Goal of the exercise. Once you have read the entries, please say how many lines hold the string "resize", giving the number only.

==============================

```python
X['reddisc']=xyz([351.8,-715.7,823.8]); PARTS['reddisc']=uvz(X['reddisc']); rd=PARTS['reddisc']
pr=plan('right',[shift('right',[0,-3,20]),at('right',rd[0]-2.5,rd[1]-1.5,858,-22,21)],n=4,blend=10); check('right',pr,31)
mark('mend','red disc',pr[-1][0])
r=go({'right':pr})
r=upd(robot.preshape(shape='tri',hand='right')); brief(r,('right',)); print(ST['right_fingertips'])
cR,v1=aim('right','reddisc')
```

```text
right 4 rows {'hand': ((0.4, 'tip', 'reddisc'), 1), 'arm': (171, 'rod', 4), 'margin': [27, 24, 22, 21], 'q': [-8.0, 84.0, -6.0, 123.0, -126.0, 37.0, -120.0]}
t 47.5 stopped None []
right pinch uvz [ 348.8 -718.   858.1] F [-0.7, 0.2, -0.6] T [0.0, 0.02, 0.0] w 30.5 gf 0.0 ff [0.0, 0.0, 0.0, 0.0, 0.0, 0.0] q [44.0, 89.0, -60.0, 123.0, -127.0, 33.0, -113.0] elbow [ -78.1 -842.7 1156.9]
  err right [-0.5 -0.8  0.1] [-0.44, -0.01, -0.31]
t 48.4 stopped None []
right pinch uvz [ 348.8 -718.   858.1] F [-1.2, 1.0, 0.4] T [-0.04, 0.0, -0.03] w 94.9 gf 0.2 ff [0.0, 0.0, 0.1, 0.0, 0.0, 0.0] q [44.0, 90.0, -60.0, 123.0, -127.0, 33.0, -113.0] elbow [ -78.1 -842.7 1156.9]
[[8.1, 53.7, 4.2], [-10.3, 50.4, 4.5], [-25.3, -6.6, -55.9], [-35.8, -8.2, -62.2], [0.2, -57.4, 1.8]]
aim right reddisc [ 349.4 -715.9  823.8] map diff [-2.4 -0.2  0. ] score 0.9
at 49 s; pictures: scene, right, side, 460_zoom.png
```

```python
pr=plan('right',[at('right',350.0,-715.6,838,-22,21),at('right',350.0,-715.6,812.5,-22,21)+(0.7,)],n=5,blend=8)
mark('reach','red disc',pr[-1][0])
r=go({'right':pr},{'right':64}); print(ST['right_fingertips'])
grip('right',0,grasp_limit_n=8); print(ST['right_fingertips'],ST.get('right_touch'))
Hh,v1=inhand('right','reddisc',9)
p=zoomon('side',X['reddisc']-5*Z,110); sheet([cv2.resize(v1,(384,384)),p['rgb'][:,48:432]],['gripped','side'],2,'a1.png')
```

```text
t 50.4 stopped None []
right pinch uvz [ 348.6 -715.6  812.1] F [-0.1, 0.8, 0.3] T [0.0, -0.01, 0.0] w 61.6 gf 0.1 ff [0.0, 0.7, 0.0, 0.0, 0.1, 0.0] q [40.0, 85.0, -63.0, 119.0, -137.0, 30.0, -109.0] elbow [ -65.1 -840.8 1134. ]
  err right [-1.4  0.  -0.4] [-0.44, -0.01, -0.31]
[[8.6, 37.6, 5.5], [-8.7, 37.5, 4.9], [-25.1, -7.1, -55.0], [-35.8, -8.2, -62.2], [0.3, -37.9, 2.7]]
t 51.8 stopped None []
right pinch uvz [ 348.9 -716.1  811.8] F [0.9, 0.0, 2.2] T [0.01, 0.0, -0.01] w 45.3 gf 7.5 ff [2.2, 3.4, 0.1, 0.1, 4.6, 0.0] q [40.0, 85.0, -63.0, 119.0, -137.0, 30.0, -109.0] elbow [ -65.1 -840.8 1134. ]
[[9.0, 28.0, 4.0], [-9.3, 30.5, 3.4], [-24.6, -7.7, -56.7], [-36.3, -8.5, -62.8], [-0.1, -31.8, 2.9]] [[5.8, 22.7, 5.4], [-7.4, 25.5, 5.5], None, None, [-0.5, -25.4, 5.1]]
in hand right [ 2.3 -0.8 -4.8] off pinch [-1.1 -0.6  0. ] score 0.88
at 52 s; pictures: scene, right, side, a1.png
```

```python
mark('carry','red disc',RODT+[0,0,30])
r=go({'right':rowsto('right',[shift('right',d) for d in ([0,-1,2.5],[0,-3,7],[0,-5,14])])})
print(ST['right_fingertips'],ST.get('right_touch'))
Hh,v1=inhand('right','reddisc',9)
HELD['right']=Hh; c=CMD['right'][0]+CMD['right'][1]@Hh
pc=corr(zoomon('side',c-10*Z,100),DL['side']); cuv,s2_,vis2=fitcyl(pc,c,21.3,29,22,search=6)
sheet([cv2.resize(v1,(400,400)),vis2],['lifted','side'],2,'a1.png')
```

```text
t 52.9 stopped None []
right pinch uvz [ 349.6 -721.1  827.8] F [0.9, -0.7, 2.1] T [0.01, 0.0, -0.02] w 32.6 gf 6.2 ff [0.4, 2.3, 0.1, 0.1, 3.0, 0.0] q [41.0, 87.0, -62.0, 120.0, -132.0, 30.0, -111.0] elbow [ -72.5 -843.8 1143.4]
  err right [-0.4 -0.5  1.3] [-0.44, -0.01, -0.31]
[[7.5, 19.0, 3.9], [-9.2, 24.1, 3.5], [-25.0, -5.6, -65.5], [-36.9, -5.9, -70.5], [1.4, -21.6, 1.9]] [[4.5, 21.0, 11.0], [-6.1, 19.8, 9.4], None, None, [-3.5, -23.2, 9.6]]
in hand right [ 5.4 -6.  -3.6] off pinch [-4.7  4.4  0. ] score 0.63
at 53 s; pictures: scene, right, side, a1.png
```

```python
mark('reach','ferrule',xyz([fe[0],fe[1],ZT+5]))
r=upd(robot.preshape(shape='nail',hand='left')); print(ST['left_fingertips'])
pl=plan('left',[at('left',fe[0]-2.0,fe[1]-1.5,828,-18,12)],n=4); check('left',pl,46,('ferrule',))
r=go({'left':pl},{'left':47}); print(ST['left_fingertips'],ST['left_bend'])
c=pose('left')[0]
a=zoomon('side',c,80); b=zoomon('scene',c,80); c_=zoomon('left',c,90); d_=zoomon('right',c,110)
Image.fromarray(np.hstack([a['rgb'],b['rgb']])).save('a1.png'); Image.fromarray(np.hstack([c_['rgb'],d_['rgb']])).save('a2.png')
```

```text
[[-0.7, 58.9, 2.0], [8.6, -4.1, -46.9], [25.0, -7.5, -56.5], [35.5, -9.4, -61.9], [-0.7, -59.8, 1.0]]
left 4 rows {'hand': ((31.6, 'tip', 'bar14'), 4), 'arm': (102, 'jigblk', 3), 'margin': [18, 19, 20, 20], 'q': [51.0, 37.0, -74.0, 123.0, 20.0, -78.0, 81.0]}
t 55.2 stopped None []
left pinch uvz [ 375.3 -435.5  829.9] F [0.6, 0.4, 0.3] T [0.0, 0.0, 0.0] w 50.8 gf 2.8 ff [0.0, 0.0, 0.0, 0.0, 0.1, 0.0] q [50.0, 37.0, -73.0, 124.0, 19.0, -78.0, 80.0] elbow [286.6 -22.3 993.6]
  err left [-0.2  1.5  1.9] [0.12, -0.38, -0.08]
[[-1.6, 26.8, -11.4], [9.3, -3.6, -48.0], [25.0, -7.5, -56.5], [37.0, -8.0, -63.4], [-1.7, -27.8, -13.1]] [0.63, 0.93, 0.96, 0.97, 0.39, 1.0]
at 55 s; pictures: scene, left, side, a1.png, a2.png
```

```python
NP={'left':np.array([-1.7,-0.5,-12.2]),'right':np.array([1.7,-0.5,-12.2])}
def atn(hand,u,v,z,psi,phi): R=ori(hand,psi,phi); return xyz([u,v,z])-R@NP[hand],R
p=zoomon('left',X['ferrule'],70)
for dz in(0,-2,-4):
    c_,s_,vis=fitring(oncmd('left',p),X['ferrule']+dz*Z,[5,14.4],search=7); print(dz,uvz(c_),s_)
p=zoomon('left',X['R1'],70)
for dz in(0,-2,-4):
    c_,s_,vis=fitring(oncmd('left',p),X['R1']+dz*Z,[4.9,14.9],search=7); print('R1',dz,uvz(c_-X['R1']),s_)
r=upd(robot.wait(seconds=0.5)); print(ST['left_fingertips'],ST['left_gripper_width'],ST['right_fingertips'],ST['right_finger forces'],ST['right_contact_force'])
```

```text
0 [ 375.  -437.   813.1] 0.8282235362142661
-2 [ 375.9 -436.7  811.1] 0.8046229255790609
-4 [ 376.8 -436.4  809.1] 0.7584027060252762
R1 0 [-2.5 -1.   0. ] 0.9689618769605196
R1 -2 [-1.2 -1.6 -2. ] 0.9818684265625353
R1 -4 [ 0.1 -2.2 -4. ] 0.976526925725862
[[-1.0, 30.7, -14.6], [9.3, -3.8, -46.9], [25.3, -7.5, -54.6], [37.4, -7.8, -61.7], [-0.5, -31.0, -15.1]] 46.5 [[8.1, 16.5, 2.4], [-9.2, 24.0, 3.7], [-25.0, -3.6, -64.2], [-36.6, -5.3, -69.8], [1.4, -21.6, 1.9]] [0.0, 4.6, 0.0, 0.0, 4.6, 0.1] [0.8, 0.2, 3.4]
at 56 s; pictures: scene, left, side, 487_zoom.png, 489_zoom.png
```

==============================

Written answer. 2